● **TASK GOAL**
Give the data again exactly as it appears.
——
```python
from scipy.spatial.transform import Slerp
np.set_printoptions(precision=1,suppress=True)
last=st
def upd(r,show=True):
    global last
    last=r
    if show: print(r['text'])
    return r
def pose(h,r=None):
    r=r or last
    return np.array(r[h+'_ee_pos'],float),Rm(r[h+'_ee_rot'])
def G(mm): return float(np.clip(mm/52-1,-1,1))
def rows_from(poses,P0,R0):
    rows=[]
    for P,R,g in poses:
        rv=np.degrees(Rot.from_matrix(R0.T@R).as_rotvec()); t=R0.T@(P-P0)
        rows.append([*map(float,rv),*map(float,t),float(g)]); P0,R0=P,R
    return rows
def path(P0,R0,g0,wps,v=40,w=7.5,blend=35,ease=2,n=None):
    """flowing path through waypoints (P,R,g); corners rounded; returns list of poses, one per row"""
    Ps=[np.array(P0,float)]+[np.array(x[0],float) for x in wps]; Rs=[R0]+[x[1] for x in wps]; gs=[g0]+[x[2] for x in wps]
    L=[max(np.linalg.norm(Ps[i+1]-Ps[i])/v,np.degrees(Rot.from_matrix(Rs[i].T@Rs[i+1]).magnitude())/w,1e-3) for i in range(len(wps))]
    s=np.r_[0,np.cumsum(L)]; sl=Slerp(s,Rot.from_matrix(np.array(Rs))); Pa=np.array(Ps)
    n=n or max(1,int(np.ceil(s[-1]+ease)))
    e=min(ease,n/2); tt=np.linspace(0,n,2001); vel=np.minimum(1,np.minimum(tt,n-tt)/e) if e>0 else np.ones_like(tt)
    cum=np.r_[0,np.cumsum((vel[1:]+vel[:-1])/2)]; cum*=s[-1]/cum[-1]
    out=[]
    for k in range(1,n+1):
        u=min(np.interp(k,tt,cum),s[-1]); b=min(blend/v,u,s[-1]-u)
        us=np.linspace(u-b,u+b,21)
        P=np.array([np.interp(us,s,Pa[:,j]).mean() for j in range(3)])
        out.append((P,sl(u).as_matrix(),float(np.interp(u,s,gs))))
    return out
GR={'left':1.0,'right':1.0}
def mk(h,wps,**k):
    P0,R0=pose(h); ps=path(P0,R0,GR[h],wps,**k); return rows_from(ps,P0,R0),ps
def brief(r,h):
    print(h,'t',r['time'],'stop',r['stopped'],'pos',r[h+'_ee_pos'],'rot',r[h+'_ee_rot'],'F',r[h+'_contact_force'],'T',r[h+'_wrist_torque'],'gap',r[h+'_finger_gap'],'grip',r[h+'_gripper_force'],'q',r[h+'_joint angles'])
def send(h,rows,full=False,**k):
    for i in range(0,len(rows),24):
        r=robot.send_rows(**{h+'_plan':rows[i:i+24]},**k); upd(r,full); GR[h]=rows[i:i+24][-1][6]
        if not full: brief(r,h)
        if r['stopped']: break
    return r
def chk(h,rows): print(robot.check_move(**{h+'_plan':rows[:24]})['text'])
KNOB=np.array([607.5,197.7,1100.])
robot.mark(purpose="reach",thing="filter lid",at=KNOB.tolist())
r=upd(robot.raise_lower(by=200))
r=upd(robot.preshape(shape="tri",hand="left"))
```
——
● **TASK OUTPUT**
```python
from scipy.spatial.transform import Slerp
np.set_printoptions(precision=1,suppress=True)
last=st
def upd(r,show=True):
    global last
    last=r
    if show: print(r['text'])
    return r
def pose(h,r=None):
    r=r or last
    return np.array(r[h+'_ee_pos'],float),Rm(r[h+'_ee_rot'])
def G(mm): return float(np.clip(mm/52-1,-1,1))
def rows_from(poses,P0,R0):
    rows=[]
    for P,R,g in poses:
        rv=np.degrees(Rot.from_matrix(R0.T@R).as_rotvec()); t=R0.T@(P-P0)
        rows.append([*map(float,rv),*map(float,t),float(g)]); P0,R0=P,R
    return rows
def path(P0,R0,g0,wps,v=40,w=7.5,blend=35,ease=2,n=None):
    """flowing path through waypoints (P,R,g); corners rounded; returns list of poses, one per row"""
    Ps=[np.array(P0,float)]+[np.array(x[0],float) for x in wps]; Rs=[R0]+[x[1] for x in wps]; gs=[g0]+[x[2] for x in wps]
    L=[max(np.linalg.norm(Ps[i+1]-Ps[i])/v,np.degrees(Rot.from_matrix(Rs[i].T@Rs[i+1]).magnitude())/w,1e-3) for i in range(len(wps))]
    s=np.r_[0,np.cumsum(L)]; sl=Slerp(s,Rot.from_matrix(np.array(Rs))); Pa=np.array(Ps)
    n=n or max(1,int(np.ceil(s[-1]+ease)))
    e=min(ease,n/2); tt=np.linspace(0,n,2001); vel=np.minimum(1,np.minimum(tt,n-tt)/e) if e>0 else np.ones_like(tt)
    cum=np.r_[0,np.cumsum((vel[1:]+vel[:-1])/2)]; cum*=s[-1]/cum[-1]
    out=[]
    for k in range(1,n+1):
        u=min(np.interp(k,tt,cum),s[-1]); b=min(blend/v,u,s[-1]-u)
        us=np.linspace(u-b,u+b,21)
        P=np.array([np.interp(us,s,Pa[:,j]).mean() for j in range(3)])
        out.append((P,sl(u).as_matrix(),float(np.interp(u,s,gs))))
    return out
GR={'left':1.0,'right':1.0}
def mk(h,wps,**k):
    P0,R0=pose(h); ps=path(P0,R0,GR[h],wps,**k); return rows_from(ps,P0,R0),ps
def brief(r,h):
    print(h,'t',r['time'],'stop',r['stopped'],'pos',r[h+'_ee_pos'],'rot',r[h+'_ee_rot'],'F',r[h+'_contact_force'],'T',r[h+'_wrist_torque'],'gap',r[h+'_finger_gap'],'grip',r[h+'_gripper_force'],'q',r[h+'_joint angles'])
def send(h,rows,full=False,**k):
    for i in range(0,len(rows),24):
        r=robot.send_rows(**{h+'_plan':rows[i:i+24]},**k); upd(r,full); GR[h]=rows[i:i+24][-1][6]
        if not full: brief(r,h)
        if r['stopped']: break
    return r
def chk(h,rows): print(robot.check_move(**{h+'_plan':rows[:24]})['text'])
KNOB=np.array([607.5,197.7,1100.])
robot.mark(purpose="reach",thing="filter lid",at=KNOB.tolist())
r=upd(robot.raise_lower(by=200))
r=upd(robot.preshape(shape="tri",hand="left"))
```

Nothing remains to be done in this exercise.